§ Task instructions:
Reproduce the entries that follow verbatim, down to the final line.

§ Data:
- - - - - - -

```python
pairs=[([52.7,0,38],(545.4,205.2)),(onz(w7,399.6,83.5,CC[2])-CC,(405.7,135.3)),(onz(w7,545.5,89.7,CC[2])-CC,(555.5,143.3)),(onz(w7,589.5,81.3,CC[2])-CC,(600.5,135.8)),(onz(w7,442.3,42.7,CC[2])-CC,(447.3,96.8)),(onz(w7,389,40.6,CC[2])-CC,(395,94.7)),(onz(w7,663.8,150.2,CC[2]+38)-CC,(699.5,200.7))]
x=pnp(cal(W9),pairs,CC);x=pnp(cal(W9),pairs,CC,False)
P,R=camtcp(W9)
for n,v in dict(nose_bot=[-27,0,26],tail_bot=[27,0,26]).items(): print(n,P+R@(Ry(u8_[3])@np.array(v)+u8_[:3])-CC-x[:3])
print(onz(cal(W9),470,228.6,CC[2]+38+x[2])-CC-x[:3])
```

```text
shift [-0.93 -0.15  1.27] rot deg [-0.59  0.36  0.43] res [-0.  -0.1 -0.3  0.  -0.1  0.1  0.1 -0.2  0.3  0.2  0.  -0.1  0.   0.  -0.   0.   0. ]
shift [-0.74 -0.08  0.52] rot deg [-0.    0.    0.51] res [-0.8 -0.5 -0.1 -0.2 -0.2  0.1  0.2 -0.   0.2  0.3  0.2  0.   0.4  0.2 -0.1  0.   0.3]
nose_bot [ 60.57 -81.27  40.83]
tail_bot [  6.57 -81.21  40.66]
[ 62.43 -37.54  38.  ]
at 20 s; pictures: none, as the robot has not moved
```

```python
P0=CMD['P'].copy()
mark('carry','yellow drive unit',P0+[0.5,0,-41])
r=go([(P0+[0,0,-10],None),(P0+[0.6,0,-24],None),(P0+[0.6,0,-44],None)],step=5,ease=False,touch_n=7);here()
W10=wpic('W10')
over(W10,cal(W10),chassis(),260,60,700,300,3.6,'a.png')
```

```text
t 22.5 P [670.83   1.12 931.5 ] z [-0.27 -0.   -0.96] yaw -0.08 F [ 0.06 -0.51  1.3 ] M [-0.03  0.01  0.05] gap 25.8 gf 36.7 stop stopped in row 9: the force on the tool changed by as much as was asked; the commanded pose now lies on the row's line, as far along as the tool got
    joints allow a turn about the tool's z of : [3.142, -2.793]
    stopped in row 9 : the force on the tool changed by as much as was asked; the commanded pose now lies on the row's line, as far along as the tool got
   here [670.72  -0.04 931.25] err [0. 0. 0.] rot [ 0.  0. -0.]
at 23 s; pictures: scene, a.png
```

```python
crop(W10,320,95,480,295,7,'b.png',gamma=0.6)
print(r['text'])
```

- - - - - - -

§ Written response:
```python
pairs=[([52.7,0,38],(545.4,205.2)),(onz(w7,399.6,83.5,CC[2])-CC,(405.7,135.3)),(onz(w7,545.5,89.7,CC[2])-CC,(555.5,143.3)),(onz(w7,589.5,81.3,CC[2])-CC,(600.5,135.8)),(onz(w7,442.3,42.7,CC[2])-CC,(447.3,96.8)),(onz(w7,389,40.6,CC[2])-CC,(395,94.7)),(onz(w7,663.8,150.2,CC[2]+38)-CC,(699.5,200.7))]
x=pnp(cal(W9),pairs,CC);x=pnp(cal(W9),pairs,CC,False)
P,R=camtcp(W9)
for n,v in dict(nose_bot=[-27,0,26],tail_bot=[27,0,26]).items(): print(n,P+R@(Ry(u8_[3])@np.array(v)+u8_[:3])-CC-x[:3])
print(onz(cal(W9),470,228.6,CC[2]+38+x[2])-CC-x[:3])
```

```text
shift [-0.93 -0.15  1.27] rot deg [-0.59  0.36  0.43] res [-0.  -0.1 -0.3  0.  -0.1  0.1  0.1 -0.2  0.3  0.2  0.  -0.1  0.   0.  -0.   0.   0. ]
shift [-0.74 -0.08  0.52] rot deg [-0.    0.    0.51] res [-0.8 -0.5 -0.1 -0.2 -0.2  0.1  0.2 -0.   0.2  0.3  0.2  0.   0.4  0.2 -0.1  0.   0.3]
nose_bot [ 60.57 -81.27  40.83]
tail_bot [  6.57 -81.21  40.66]
[ 62.43 -37.54  38.  ]
at 20 s; pictures: none, as the robot has not moved
```

```python
P0=CMD['P'].copy()
mark('carry','yellow drive unit',P0+[0.5,0,-41])
r=go([(P0+[0,0,-10],None),(P0+[0.6,0,-24],None),(P0+[0.6,0,-44],None)],step=5,ease=False,touch_n=7);here()
W10=wpic('W10')
over(W10,cal(W10),chassis(),260,60,700,300,3.6,'a.png')
```

```text
t 22.5 P [670.83   1.12 931.5 ] z [-0.27 -0.   -0.96] yaw -0.08 F [ 0.06 -0.51  1.3 ] M [-0.03  0.01  0.05] gap 25.8 gf 36.7 stop stopped in row 9: the force on the tool changed by as much as was asked; the commanded pose now lies on the row's line, as far along as the tool got
    joints allow a turn about the tool's z of : [3.142, -2.793]
    stopped in row 9 : the force on the tool changed by as much as was asked; the commanded pose now lies on the row's line, as far along as the tool got
   here [670.72  -0.04 931.25] err [0. 0. 0.] rot [ 0.  0. -0.]
at 23 s; pictures: scene, a.png
```

```python
crop(W10,320,95,480,295,7,'b.png',gamma=0.6)
print(r['text'])
```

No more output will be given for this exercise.